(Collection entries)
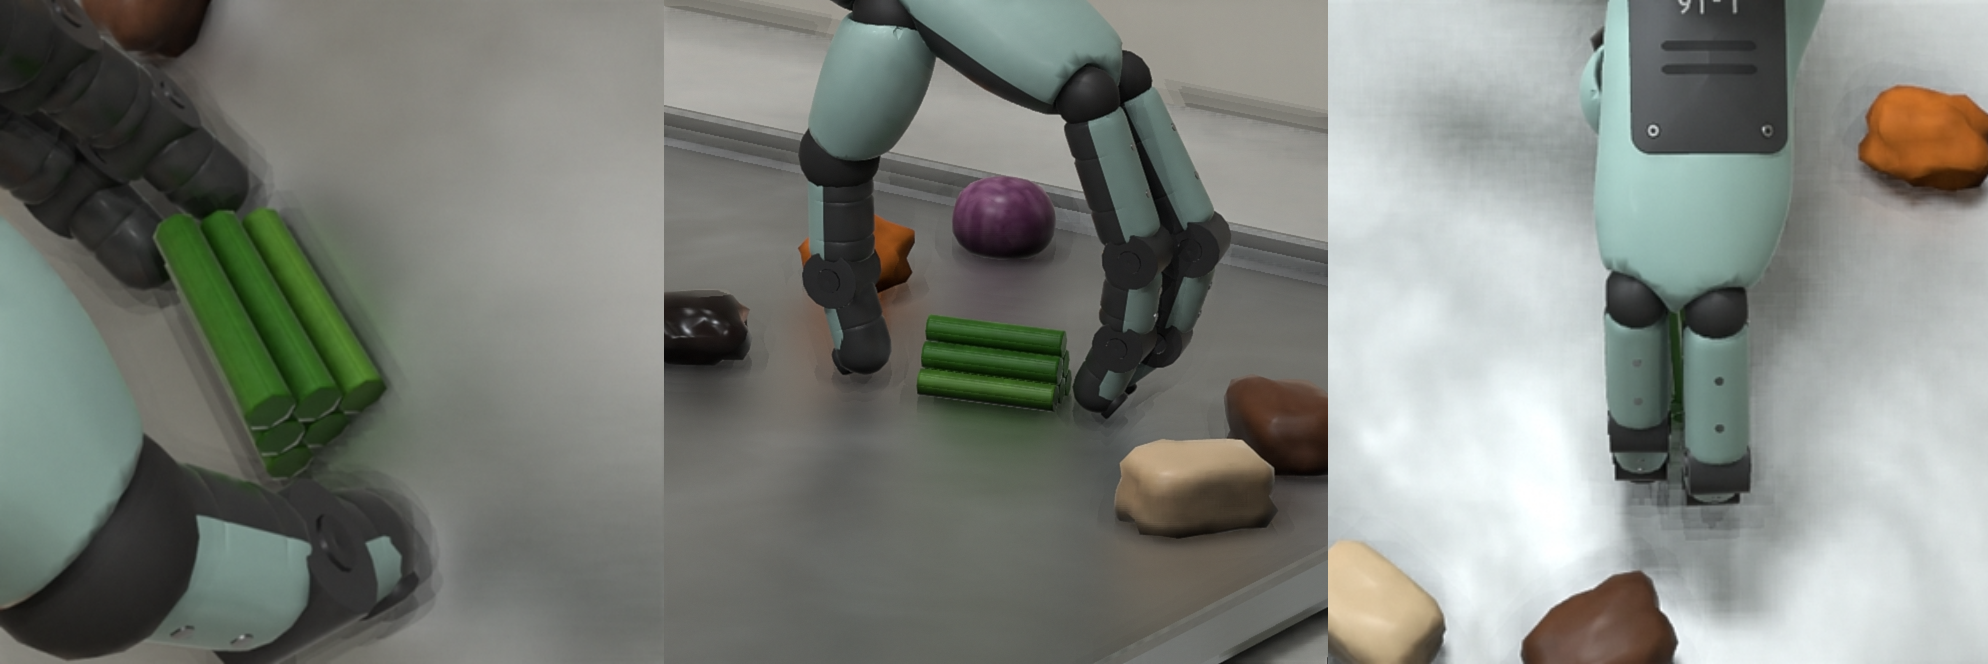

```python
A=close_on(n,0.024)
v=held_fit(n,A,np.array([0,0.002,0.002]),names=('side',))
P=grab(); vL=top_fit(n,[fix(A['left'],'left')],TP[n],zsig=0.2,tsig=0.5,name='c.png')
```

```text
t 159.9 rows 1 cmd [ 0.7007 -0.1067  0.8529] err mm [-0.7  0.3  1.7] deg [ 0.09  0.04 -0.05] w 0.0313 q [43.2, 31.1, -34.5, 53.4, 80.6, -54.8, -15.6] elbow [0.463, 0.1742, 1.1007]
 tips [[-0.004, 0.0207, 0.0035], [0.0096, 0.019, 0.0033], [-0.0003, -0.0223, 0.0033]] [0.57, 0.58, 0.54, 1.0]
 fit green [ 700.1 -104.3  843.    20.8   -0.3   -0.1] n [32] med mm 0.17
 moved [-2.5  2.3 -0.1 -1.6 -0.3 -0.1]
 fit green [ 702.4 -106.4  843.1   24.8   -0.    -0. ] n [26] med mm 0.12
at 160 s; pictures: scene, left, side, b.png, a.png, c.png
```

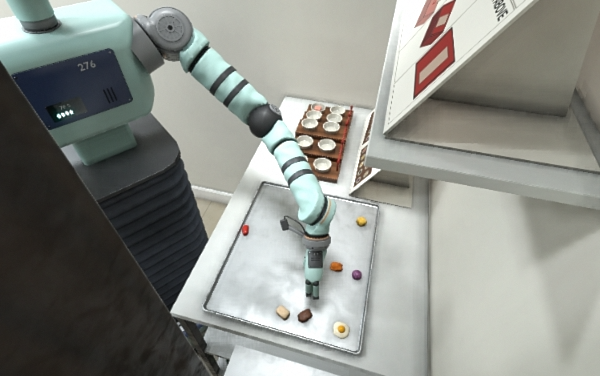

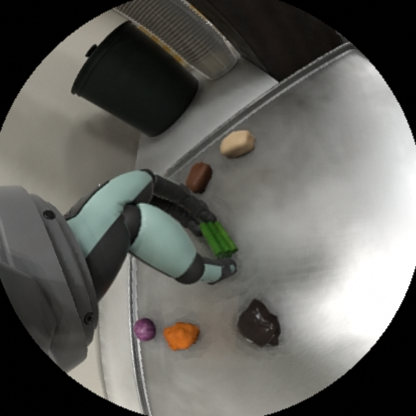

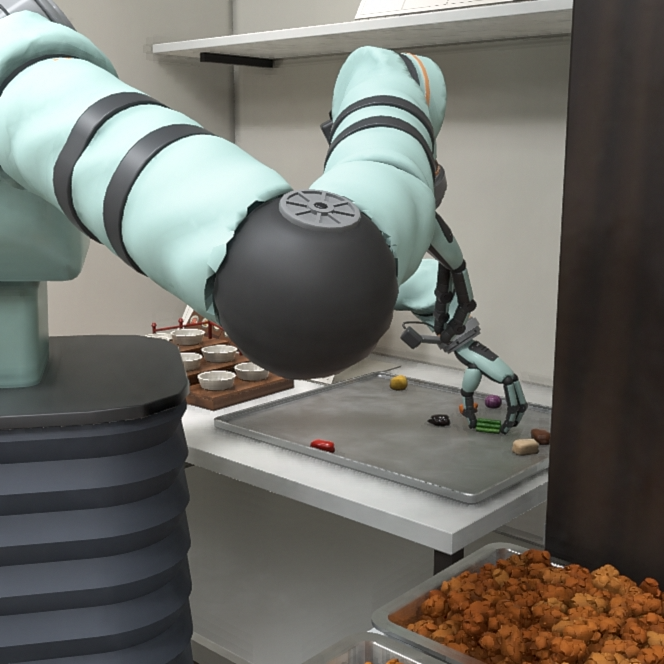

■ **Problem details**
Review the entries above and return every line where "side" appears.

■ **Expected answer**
v=held_fit(n,A,np.array([0,0.002,0.002]),names=('side',))
at 160 s; pictures: scene, left, side, b.png, a.png, c.png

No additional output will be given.